Assume that $G$ is an abelian group, I read somewhere that it can be derived from Lagrange's theorem that it has a number of subgroups that is equal to the number of $G$'s divisors.

Why does it hold? I'm confused...

Answer 1

Yes, the fundamental theorem of finite abelian groups trivializes it. We also prove it without this theorem using strong induction. The base case when the order is $n$ and $n=1$ is trivial.

Inductive step: Let $|G|=n$ and $d|n$ we need to prove there is a subgroup of order $d$. If $d=1$ we are done. Else let $p$ be a prime dividing $d$. By Cauchy's theorem there is a subgroup $P$ of $G$ of order $p$. Since $G$ is abelian, $P$ is normal. Hence we can consider the homomorphism $\varphi:G\rightarrow \frac{G}{P}$. The group $\frac{G}{P}$ has order $\frac{n}{p}$. By the inductive hypothesis there is a subgroup $C$ of $\frac{G}{P}$ of order $\frac{d}{p}$.

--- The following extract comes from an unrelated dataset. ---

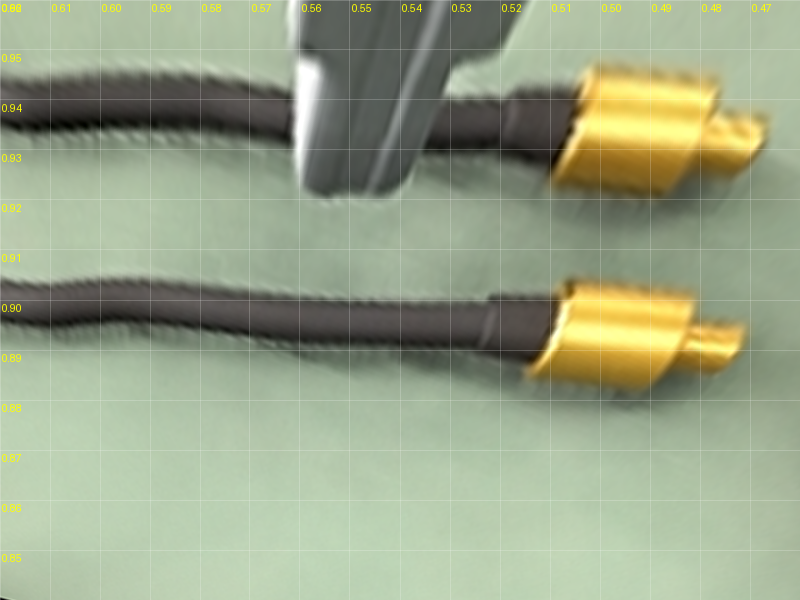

Apply the first isomorphism theorem:

$\frac{\varphi^{-1}(C)}{P}\cong C$. This tells us $|\varphi^{-1}(C)|=|P||\frac{G}{P}|=p\frac{d}{p}=d$. So $\varphi^{-1}(C)$ is the group we were looking for.

Answer 2

Perhaps what you mean is that if $G$ is a finite abelian group of order $n$, then $G$ has at least one subgroup of order $d$ for every divisor $d\ge 1$ of $n$. This claim follows easily from the fundamental theorem of finite abelian groups. Note that it does not state that there is a unique subgroup of every divisor. In fact, a finite group $G$ is cyclic if, and only if, it has at most one subgroup of every possible divisor. In any case, the general theorem does not state how many subgroups of a particular order there are. Only that there is at least one of every possible divisor.

Obviously, there is precisely one subgroup of order $1$ and precisely one subgroup of order $n$. Each of the cyclic groups $\mathbb Z_n$ has precisely one subgroup of every possible order. The Klein group $\mathbb Z_2 \times \mathbb Z_2$ has three subgroups of order $2$.